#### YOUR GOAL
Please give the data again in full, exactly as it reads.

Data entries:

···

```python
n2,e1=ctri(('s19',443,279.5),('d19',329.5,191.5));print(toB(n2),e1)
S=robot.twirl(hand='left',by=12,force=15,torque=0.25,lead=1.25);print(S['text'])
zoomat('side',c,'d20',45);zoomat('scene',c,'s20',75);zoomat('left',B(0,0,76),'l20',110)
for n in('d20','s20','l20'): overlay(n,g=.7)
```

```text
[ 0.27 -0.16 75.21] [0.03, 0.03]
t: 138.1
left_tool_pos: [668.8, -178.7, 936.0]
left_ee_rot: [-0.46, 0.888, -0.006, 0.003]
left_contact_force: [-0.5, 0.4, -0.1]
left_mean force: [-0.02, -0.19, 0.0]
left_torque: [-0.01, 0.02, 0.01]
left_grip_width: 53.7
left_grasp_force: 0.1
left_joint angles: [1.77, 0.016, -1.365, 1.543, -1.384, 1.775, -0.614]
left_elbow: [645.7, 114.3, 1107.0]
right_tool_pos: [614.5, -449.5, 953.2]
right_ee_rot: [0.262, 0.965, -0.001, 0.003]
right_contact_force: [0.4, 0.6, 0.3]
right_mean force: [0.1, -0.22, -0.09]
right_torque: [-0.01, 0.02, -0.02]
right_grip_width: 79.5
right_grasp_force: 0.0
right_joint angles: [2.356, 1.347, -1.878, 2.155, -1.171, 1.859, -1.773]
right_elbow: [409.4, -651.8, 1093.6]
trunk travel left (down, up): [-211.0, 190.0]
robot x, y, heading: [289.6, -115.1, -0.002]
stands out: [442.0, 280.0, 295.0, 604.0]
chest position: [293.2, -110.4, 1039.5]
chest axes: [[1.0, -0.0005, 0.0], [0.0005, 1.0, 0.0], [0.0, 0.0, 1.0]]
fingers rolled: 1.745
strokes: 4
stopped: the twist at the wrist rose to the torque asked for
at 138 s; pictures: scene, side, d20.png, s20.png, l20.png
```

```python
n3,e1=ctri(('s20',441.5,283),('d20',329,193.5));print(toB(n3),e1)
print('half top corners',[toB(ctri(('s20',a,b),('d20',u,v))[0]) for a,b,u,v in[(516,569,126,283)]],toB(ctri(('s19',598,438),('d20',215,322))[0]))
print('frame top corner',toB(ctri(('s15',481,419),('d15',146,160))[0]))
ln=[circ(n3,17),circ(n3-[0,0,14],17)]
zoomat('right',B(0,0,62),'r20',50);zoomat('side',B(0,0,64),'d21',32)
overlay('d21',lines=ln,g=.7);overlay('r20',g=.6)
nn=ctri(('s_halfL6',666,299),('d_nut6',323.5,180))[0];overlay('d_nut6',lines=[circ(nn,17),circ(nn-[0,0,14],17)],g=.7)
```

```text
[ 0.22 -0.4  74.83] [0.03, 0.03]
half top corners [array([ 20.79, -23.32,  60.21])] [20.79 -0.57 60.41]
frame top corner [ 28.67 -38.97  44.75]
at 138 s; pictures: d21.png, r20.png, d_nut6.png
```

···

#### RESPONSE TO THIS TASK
```python
n2,e1=ctri(('s19',443,279.5),('d19',329.5,191.5));print(toB(n2),e1)
S=robot.twirl(hand='left',by=12,force=15,torque=0.25,lead=1.25);print(S['text'])
zoomat('side',c,'d20',45);zoomat('scene',c,'s20',75);zoomat('left',B(0,0,76),'l20',110)
for n in('d20','s20','l20'): overlay(n,g=.7)
```

```text
[ 0.27 -0.16 75.21] [0.03, 0.03]
t: 138.1
left_tool_pos: [668.8, -178.7, 936.0]
left_ee_rot: [-0.46, 0.888, -0.006, 0.003]
left_contact_force: [-0.5, 0.4, -0.1]
left_mean force: [-0.02, -0.19, 0.0]
left_torque: [-0.01, 0.02, 0.01]
left_grip_width: 53.7
left_grasp_force: 0.1
left_joint angles: [1.77, 0.016, -1.365, 1.543, -1.384, 1.775, -0.614]
left_elbow: [645.7, 114.3, 1107.0]
right_tool_pos: [614.5, -449.5, 953.2]
right_ee_rot: [0.262, 0.965, -0.001, 0.003]
right_contact_force: [0.4, 0.6, 0.3]
right_mean force: [0.1, -0.22, -0.09]
right_torque: [-0.01, 0.02, -0.02]
right_grip_width: 79.5
right_grasp_force: 0.0
right_joint angles: [2.356, 1.347, -1.878, 2.155, -1.171, 1.859, -1.773]
right_elbow: [409.4, -651.8, 1093.6]
trunk travel left (down, up): [-211.0, 190.0]
robot x, y, heading: [289.6, -115.1, -0.002]
stands out: [442.0, 280.0, 295.0, 604.0]
chest position: [293.2, -110.4, 1039.5]
chest axes: [[1.0, -0.0005, 0.0], [0.0005, 1.0, 0.0], [0.0, 0.0, 1.0]]
fingers rolled: 1.745
strokes: 4
stopped: the twist at the wrist rose to the torque asked for
at 138 s; pictures: scene, side, d20.png, s20.png, l20.png
```

```python
n3,e1=ctri(('s20',441.5,283),('d20',329,193.5));print(toB(n3),e1)
print('half top corners',[toB(ctri(('s20',a,b),('d20',u,v))[0]) for a,b,u,v in[(516,569,126,283)]],toB(ctri(('s19',598,438),('d20',215,322))[0]))
print('frame top corner',toB(ctri(('s15',481,419),('d15',146,160))[0]))
ln=[circ(n3,17),circ(n3-[0,0,14],17)]
zoomat('right',B(0,0,62),'r20',50);zoomat('side',B(0,0,64),'d21',32)
overlay('d21',lines=ln,g=.7);overlay('r20',g=.6)
nn=ctri(('s_halfL6',666,299),('d_nut6',323.5,180))[0];overlay('d_nut6',lines=[circ(nn,17),circ(nn-[0,0,14],17)],g=.7)
```

```text
[ 0.22 -0.4  74.83] [0.03, 0.03]
half top corners [array([ 20.79, -23.32,  60.21])] [20.79 -0.57 60.41]
frame top corner [ 28.67 -38.97  44.75]
at 138 s; pictures: d21.png, r20.png, d_nut6.png
```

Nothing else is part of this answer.